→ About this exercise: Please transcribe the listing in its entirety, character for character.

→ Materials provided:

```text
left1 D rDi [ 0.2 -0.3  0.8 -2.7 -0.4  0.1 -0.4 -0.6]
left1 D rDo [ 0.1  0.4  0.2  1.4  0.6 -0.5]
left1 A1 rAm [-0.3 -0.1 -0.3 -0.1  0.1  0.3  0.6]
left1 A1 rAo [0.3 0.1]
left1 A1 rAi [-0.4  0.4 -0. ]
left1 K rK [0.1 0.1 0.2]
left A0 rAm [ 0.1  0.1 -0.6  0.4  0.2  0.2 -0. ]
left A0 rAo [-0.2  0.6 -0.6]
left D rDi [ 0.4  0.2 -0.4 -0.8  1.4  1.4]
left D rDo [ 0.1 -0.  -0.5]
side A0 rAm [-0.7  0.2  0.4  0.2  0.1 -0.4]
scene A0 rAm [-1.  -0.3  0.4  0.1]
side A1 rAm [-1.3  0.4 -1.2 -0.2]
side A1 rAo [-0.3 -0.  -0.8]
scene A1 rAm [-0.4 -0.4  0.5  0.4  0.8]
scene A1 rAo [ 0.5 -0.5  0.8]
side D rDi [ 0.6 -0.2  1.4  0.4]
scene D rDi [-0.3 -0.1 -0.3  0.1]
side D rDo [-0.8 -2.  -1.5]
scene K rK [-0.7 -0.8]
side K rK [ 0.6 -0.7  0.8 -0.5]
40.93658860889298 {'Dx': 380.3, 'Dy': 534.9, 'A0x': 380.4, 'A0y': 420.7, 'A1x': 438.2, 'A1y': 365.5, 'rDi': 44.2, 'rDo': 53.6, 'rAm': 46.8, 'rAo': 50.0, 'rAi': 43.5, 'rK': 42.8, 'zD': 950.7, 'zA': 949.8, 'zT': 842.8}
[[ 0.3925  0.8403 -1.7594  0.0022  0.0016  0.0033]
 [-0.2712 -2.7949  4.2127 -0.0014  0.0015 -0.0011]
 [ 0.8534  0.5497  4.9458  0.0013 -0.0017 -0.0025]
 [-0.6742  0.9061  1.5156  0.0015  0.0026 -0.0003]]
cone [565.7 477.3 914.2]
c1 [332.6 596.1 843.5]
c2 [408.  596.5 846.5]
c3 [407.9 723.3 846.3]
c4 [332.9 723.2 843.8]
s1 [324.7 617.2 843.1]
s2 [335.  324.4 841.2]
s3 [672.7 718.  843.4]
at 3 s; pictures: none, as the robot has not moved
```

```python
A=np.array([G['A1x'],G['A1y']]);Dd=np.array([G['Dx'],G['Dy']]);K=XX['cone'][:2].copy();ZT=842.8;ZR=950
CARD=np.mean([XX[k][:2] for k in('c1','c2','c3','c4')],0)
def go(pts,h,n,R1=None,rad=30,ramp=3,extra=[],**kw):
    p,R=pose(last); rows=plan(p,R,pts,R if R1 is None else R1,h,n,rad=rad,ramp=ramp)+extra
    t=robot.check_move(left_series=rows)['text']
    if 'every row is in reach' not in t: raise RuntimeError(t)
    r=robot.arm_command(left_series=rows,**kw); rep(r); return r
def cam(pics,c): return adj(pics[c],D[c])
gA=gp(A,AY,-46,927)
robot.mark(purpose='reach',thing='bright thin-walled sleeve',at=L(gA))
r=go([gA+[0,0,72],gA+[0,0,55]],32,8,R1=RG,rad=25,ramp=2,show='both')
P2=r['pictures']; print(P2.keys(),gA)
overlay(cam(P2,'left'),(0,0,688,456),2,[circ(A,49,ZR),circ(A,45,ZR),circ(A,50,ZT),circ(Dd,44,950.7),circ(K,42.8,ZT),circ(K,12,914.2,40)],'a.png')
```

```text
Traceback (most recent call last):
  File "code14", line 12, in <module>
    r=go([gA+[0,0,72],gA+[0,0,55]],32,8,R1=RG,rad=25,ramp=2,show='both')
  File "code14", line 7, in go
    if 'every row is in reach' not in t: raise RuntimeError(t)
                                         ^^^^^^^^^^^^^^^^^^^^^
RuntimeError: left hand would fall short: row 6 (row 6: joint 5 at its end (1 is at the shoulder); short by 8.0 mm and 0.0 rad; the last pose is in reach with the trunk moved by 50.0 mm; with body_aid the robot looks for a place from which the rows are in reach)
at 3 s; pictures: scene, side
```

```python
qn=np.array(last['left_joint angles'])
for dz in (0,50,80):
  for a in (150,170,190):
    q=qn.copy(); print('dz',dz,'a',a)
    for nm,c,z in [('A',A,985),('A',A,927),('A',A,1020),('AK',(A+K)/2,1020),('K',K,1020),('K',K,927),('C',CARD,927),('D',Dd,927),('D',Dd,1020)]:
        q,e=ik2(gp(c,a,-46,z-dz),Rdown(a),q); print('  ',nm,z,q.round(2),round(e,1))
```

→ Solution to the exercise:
```text
left1 D rDi [ 0.2 -0.3  0.8 -2.7 -0.4  0.1 -0.4 -0.6]
left1 D rDo [ 0.1  0.4  0.2  1.4  0.6 -0.5]
left1 A1 rAm [-0.3 -0.1 -0.3 -0.1  0.1  0.3  0.6]
left1 A1 rAo [0.3 0.1]
left1 A1 rAi [-0.4  0.4 -0. ]
left1 K rK [0.1 0.1 0.2]
left A0 rAm [ 0.1  0.1 -0.6  0.4  0.2  0.2 -0. ]
left A0 rAo [-0.2  0.6 -0.6]
left D rDi [ 0.4  0.2 -0.4 -0.8  1.4  1.4]
left D rDo [ 0.1 -0.  -0.5]
side A0 rAm [-0.7  0.2  0.4  0.2  0.1 -0.4]
scene A0 rAm [-1.  -0.3  0.4  0.1]
side A1 rAm [-1.3  0.4 -1.2 -0.2]
side A1 rAo [-0.3 -0.  -0.8]
scene A1 rAm [-0.4 -0.4  0.5  0.4  0.8]
scene A1 rAo [ 0.5 -0.5  0.8]
side D rDi [ 0.6 -0.2  1.4  0.4]
scene D rDi [-0.3 -0.1 -0.3  0.1]
side D rDo [-0.8 -2.  -1.5]
scene K rK [-0.7 -0.8]
side K rK [ 0.6 -0.7  0.8 -0.5]
40.93658860889298 {'Dx': 380.3, 'Dy': 534.9, 'A0x': 380.4, 'A0y': 420.7, 'A1x': 438.2, 'A1y': 365.5, 'rDi': 44.2, 'rDo': 53.6, 'rAm': 46.8, 'rAo': 50.0, 'rAi': 43.5, 'rK': 42.8, 'zD': 950.7, 'zA': 949.8, 'zT': 842.8}
[[ 0.3925  0.8403 -1.7594  0.0022  0.0016  0.0033]
 [-0.2712 -2.7949  4.2127 -0.0014  0.0015 -0.0011]
 [ 0.8534  0.5497  4.9458  0.0013 -0.0017 -0.0025]
 [-0.6742  0.9061  1.5156  0.0015  0.0026 -0.0003]]
cone [565.7 477.3 914.2]
c1 [332.6 596.1 843.5]
c2 [408.  596.5 846.5]
c3 [407.9 723.3 846.3]
c4 [332.9 723.2 843.8]
s1 [324.7 617.2 843.1]
s2 [335.  324.4 841.2]
s3 [672.7 718.  843.4]
at 3 s; pictures: none, as the robot has not moved
```

```python
A=np.array([G['A1x'],G['A1y']]);Dd=np.array([G['Dx'],G['Dy']]);K=XX['cone'][:2].copy();ZT=842.8;ZR=950
CARD=np.mean([XX[k][:2] for k in('c1','c2','c3','c4')],0)
def go(pts,h,n,R1=None,rad=30,ramp=3,extra=[],**kw):
    p,R=pose(last); rows=plan(p,R,pts,R if R1 is None else R1,h,n,rad=rad,ramp=ramp)+extra
    t=robot.check_move(left_series=rows)['text']
    if 'every row is in reach' not in t: raise RuntimeError(t)
    r=robot.arm_command(left_series=rows,**kw); rep(r); return r
def cam(pics,c): return adj(pics[c],D[c])
gA=gp(A,AY,-46,927)
robot.mark(purpose='reach',thing='bright thin-walled sleeve',at=L(gA))
r=go([gA+[0,0,72],gA+[0,0,55]],32,8,R1=RG,rad=25,ramp=2,show='both')
P2=r['pictures']; print(P2.keys(),gA)
overlay(cam(P2,'left'),(0,0,688,456),2,[circ(A,49,ZR),circ(A,45,ZR),circ(A,50,ZT),circ(Dd,44,950.7),circ(K,42.8,ZT),circ(K,12,914.2,40)],'a.png')
```

```text
Traceback (most recent call last):
  File "code14", line 12, in <module>
    r=go([gA+[0,0,72],gA+[0,0,55]],32,8,R1=RG,rad=25,ramp=2,show='both')
  File "code14", line 7, in go
    if 'every row is in reach' not in t: raise RuntimeError(t)
                                         ^^^^^^^^^^^^^^^^^^^^^
RuntimeError: left hand would fall short: row 6 (row 6: joint 5 at its end (1 is at the shoulder); short by 8.0 mm and 0.0 rad; the last pose is in reach with the trunk moved by 50.0 mm; with body_aid the robot looks for a place from which the rows are in reach)
at 3 s; pictures: scene, side
```

```python
qn=np.array(last['left_joint angles'])
for dz in (0,50,80):
  for a in (150,170,190):
    q=qn.copy(); print('dz',dz,'a',a)
    for nm,c,z in [('A',A,985),('A',A,927),('A',A,1020),('AK',(A+K)/2,1020),('K',K,1020),('K',K,927),('C',CARD,927),('D',Dd,927),('D',Dd,1020)]:
        q,e=ik2(gp(c,a,-46,z-dz),Rdown(a),q); print('  ',nm,z,q.round(2),round(e,1))
```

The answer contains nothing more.